Breakdowns: Zombies sometimes fail to target the player properly. Traders are invincible safe zones with invisible economies. Weather looks dramatic but has no game play impact.
Inconsistency hurts more than lack of realism. When the game breaks its own rules (zombies behave unpredictably) players can feel cheated. Especially, if it goes against both game logic and realism.
Suspension of Disbelief
Examples: Players accept zombies as a threat even though they aren’t realistic. Magic backpack, magic candy, and other deviations are tolerated because it keeps the game flowing. Traders existing in an apocalypse is “odd,” but players allow it because it supports progression.

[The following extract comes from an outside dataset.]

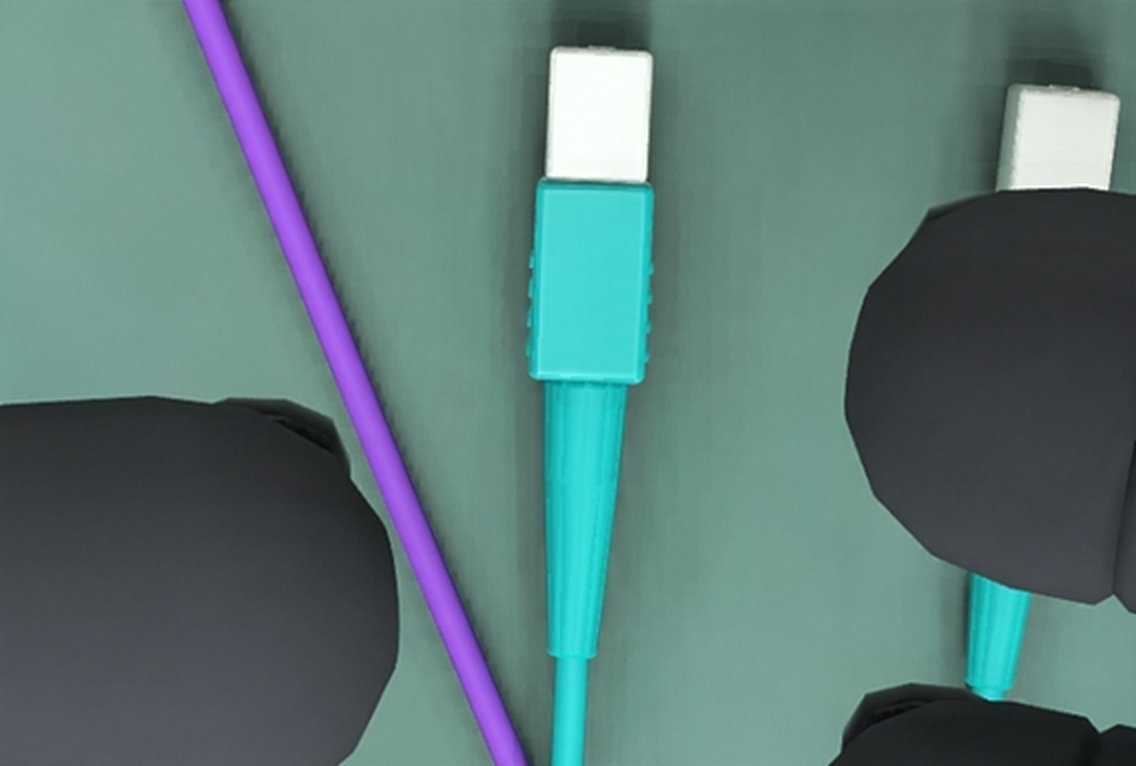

Breakdowns: When mechanics contradict both realism and internal logic, the illusion fails — e.g., zombies knowing your exact location through solid walls, or digging randomly in ways that feel nonsensical. Overly gamey systems (like magazines, and loot ceilings) can remind players they’re playing a system, not surviving a world.
Suspension of disbelief is a player’s willingness to buy into the fiction of the game lore, even when things aren’t realistic. As long as mechanics are consistent and don’t undermine immersion, players are happy to let things slide. Break that trust, though, and frustration sets in fast.